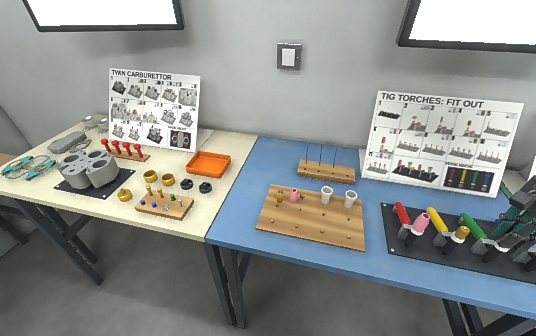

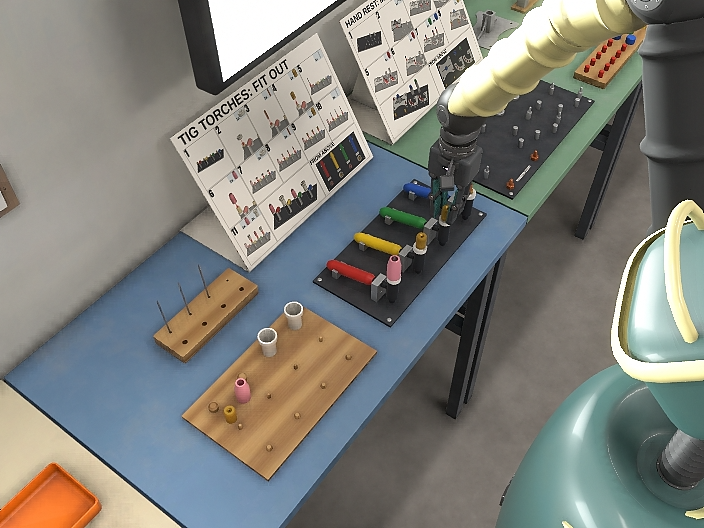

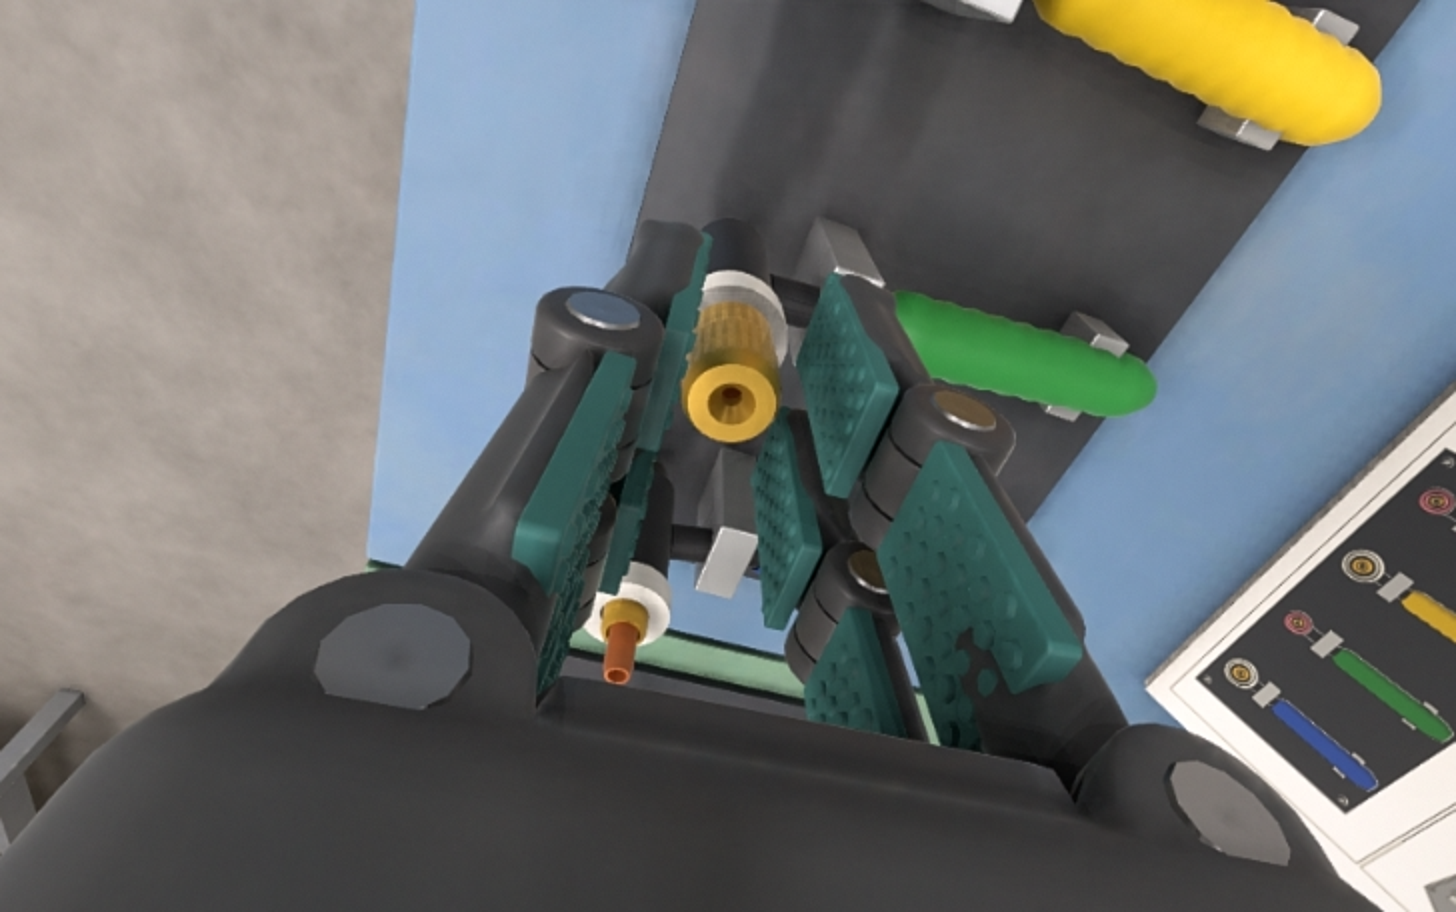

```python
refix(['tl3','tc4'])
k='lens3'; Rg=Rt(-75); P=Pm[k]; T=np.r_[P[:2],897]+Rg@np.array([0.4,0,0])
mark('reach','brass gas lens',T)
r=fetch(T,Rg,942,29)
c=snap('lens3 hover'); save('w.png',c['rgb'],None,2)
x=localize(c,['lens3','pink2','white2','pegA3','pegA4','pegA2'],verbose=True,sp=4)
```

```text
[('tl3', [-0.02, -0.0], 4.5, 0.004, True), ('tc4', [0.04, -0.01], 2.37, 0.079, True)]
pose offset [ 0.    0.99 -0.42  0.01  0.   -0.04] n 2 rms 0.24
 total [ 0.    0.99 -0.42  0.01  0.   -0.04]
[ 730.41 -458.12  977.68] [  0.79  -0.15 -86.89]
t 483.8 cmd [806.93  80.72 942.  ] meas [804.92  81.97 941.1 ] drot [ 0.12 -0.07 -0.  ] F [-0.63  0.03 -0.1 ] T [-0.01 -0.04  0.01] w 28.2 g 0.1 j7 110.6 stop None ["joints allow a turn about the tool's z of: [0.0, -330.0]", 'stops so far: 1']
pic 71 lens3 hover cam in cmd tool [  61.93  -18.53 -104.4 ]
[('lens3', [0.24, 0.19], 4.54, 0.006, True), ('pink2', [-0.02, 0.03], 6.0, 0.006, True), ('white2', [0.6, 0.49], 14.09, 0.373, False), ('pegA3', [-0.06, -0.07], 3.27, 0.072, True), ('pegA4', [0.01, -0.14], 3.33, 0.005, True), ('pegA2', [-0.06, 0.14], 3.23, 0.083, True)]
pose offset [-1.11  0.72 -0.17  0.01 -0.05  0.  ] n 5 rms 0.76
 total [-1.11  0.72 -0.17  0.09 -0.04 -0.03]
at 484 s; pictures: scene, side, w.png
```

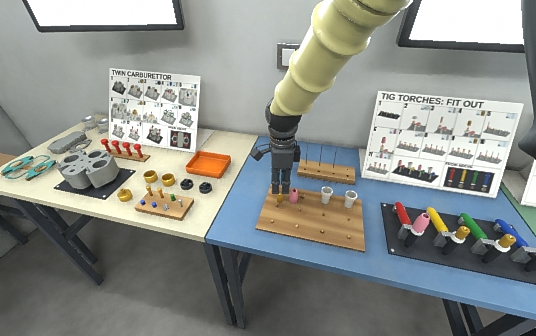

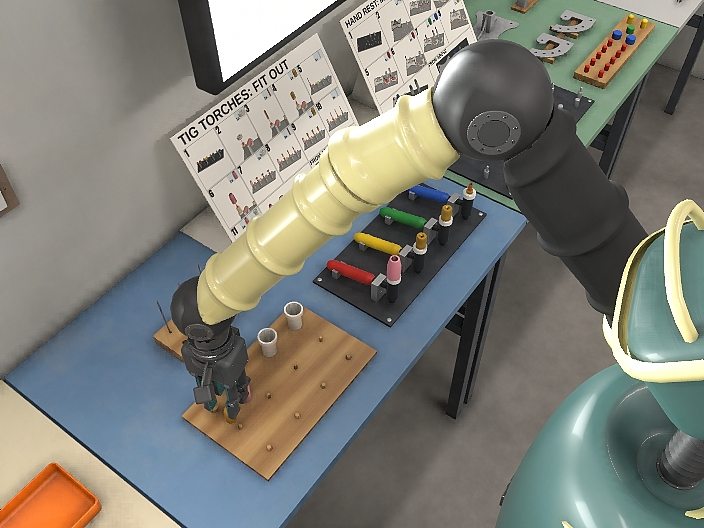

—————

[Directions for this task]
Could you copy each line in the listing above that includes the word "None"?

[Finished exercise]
c=snap('lens3 hover'); save('w.png',c['rgb'],None,2)
t 483.8 cmd [806.93  80.72 942.  ] meas [804.92  81.97 941.1 ] drot [ 0.12 -0.07 -0.  ] F [-0.63  0.03 -0.1 ] T [-0.01 -0.04  0.01] w 28.2 g 0.1 j7 110.6 stop None ["joints allow a turn about the tool's z of: [0.0, -330.0]", 'stops so far: 1']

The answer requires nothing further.